American Theology and Barth

the parish: Jesus Loves Private Property

Pretty soon we’ll be hearing from mainstream pundits that America should be a “soft” theocracy and that capitalism is the heart of Christianity (or vice versa). Never was Barth more necessary to a Church’s theological identity than right now in America.

Barmen Declaration, Article I: “We reject the false doctrine that the Church could and should recognize as a source of its proclamation, beyond and besides this one Word of God, yet other events, powers, historic figures and truths as God’s revelation.”

What Barth is saying is that the source of the Church’s proclamation is the Christ event (Word of God), not political ideology (Justice Sunday, anyone?), not historic figures (i.e., founding fathers), not particular historical events (i.e., the founding of America as a “city on a hill”), and not powers (i.e., the Republican party and their increasing obsequiousness in the face of theocrats who insist that the role of government is to enforce the “law of God”).

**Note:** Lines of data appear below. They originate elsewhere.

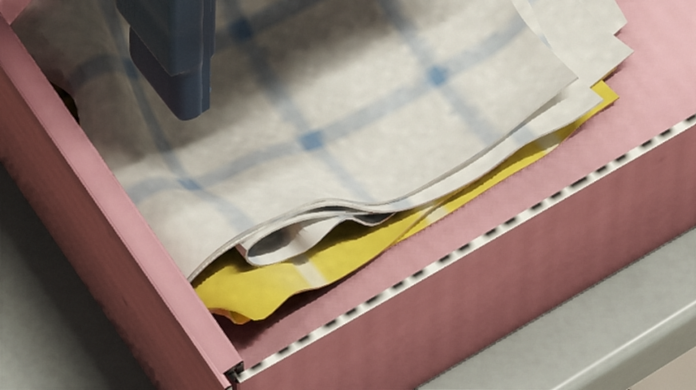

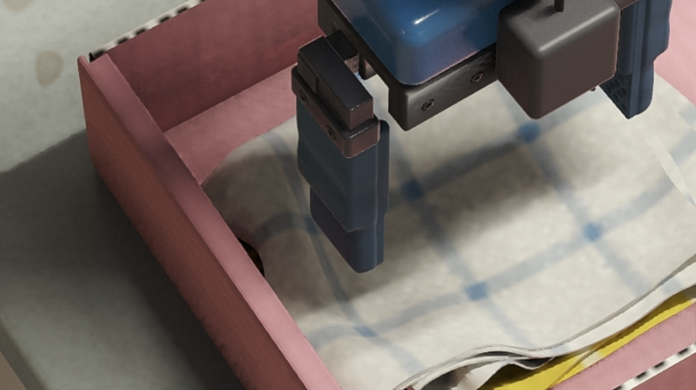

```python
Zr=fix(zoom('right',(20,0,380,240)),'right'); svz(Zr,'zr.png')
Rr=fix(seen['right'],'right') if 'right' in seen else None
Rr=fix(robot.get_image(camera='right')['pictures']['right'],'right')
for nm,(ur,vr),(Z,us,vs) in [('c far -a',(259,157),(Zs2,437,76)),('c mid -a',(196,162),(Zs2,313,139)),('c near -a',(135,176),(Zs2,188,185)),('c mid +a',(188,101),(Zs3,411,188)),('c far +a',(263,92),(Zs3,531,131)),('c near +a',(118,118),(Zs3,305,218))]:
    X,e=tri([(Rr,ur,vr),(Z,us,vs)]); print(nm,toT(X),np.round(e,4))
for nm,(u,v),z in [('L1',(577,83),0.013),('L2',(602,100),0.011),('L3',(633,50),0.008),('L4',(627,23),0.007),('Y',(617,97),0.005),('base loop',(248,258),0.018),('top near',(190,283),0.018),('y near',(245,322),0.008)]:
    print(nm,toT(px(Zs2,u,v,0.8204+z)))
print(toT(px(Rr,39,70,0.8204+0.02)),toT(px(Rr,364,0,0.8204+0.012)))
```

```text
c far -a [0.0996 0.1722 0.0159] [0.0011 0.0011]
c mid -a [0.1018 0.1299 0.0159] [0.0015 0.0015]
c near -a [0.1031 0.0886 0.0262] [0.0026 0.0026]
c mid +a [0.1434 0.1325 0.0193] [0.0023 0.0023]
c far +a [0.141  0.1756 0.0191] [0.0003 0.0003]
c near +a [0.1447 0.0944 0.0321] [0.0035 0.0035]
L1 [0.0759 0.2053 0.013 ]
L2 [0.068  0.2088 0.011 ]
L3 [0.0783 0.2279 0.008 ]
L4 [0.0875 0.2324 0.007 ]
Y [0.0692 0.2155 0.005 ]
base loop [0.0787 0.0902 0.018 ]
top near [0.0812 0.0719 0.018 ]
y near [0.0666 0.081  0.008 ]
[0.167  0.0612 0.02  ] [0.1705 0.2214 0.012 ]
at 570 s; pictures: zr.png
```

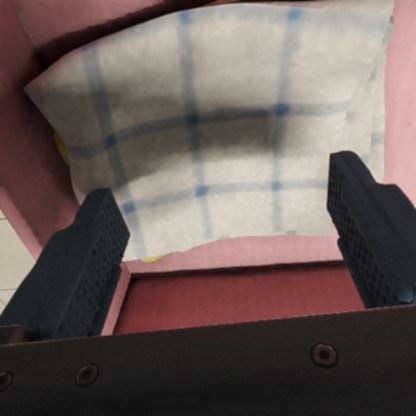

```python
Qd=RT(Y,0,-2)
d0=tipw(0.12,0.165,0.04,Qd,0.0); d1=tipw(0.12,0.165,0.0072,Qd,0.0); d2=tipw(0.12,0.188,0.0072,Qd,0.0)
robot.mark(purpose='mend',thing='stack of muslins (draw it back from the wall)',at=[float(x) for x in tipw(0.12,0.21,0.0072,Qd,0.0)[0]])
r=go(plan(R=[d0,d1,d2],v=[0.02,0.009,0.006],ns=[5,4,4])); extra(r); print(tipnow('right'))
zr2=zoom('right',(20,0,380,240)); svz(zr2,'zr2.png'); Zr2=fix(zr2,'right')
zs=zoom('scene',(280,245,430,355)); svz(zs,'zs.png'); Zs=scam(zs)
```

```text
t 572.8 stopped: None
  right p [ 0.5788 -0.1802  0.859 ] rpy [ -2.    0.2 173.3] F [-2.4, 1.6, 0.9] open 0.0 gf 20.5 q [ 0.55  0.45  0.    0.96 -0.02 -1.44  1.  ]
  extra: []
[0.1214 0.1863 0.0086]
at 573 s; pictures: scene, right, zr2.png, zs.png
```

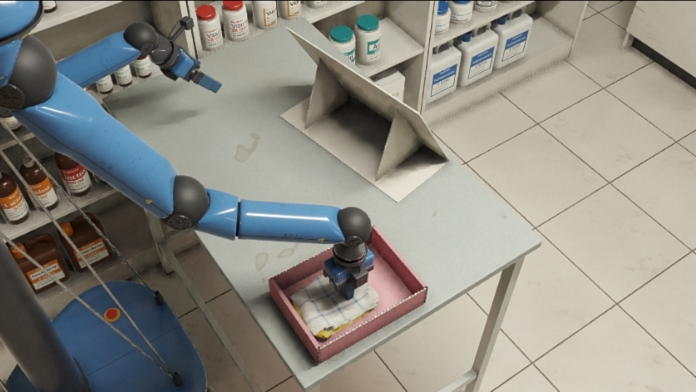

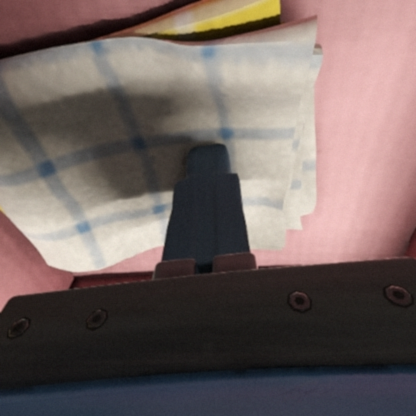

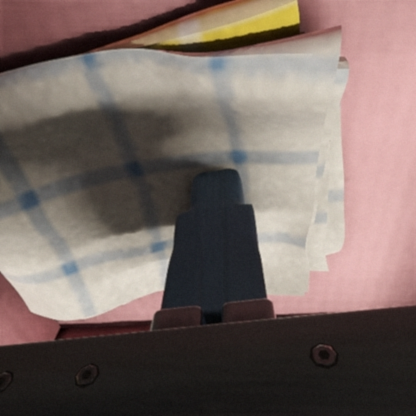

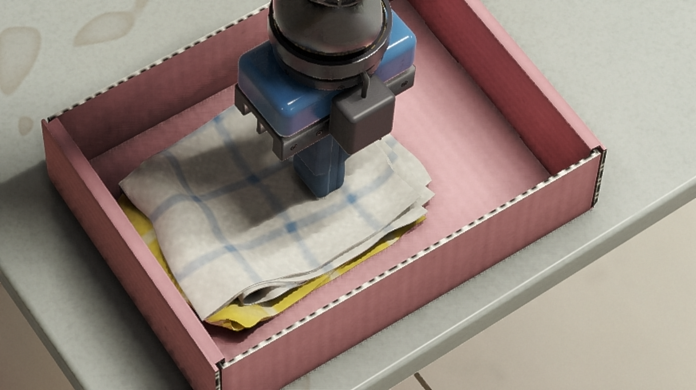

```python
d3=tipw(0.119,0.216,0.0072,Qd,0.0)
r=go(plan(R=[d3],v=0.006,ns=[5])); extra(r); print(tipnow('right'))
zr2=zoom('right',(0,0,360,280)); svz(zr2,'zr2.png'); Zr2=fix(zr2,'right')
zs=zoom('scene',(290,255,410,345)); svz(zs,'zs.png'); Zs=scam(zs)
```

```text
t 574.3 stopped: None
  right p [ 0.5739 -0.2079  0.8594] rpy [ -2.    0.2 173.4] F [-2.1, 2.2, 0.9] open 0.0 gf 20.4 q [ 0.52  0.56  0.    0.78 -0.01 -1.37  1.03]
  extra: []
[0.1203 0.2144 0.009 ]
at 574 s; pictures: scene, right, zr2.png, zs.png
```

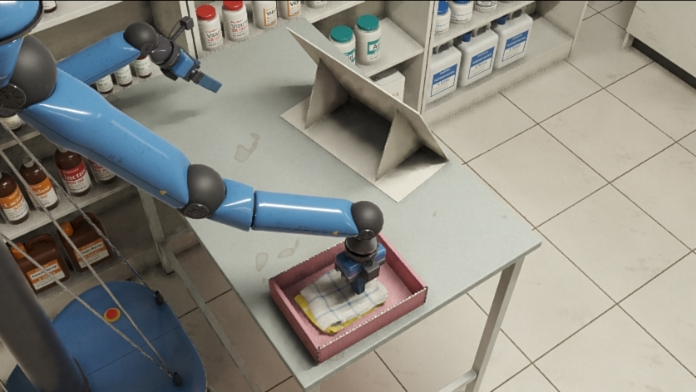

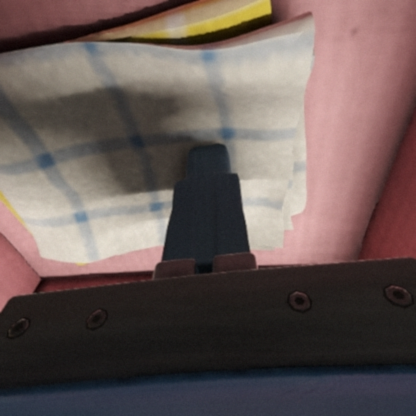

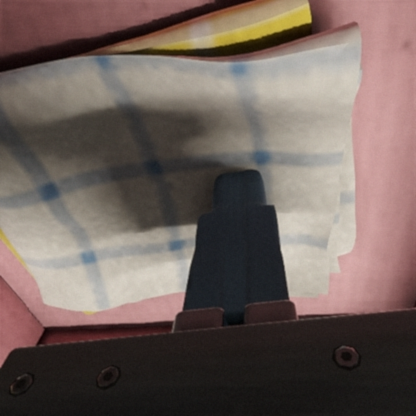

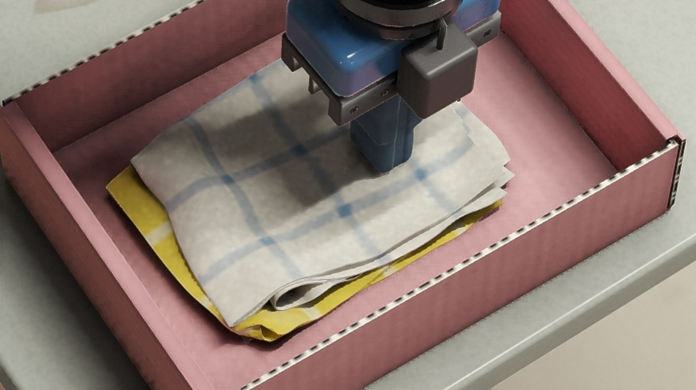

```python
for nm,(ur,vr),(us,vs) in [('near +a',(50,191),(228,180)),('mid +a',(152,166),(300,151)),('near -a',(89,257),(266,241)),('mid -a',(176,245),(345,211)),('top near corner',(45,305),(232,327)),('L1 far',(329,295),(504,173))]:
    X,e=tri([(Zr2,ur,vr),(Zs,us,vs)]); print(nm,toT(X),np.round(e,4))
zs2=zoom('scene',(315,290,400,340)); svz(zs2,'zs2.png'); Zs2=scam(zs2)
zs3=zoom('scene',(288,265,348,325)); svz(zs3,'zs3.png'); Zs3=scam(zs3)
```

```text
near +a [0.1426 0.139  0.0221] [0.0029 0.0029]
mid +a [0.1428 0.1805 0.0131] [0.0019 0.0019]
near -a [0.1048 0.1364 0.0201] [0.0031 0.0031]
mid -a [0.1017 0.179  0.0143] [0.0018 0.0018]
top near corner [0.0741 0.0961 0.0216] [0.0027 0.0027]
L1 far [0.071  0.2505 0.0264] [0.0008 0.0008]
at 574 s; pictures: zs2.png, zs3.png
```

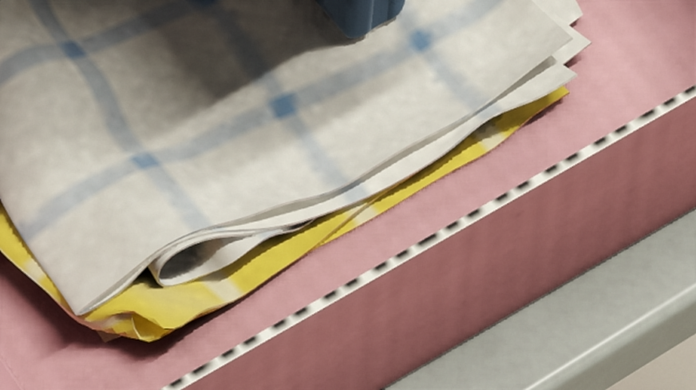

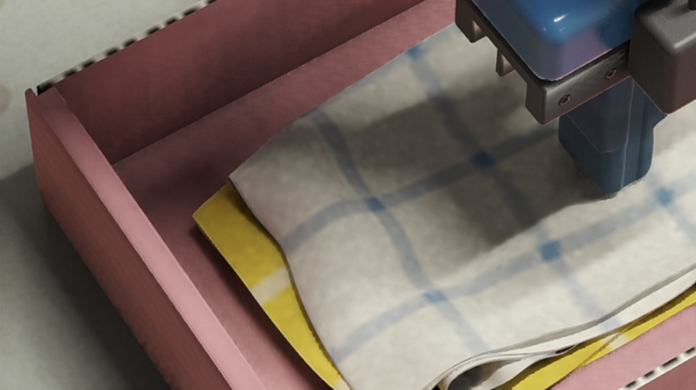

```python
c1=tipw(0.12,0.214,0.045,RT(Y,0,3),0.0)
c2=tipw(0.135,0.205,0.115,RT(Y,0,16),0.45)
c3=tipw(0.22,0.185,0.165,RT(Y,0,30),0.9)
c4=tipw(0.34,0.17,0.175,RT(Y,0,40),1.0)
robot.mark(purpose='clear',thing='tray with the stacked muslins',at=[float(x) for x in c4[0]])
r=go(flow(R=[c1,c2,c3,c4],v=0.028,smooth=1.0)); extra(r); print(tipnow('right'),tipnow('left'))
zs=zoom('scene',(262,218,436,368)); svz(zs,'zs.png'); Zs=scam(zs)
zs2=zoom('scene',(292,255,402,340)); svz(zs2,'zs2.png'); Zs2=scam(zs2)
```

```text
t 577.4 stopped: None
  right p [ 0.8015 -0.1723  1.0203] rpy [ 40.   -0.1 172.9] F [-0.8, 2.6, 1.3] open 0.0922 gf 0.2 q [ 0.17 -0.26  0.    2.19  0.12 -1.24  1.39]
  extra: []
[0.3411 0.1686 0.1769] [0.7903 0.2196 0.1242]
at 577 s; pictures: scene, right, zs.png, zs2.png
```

This is not to suggest that Bush is another Hitler, but it is to suggest that fascism has a soft side as well as a hard side, that the Church is being co-opted by the government for its own ends, that any nation claiming a divine fiat for the propagation of freedom around the world by means of violence is dangerously usurping a messianic role, that politicians are posing as pastors for the sake of secular power, and that the melding of church and government has NEVER issued forth in good tidings for all.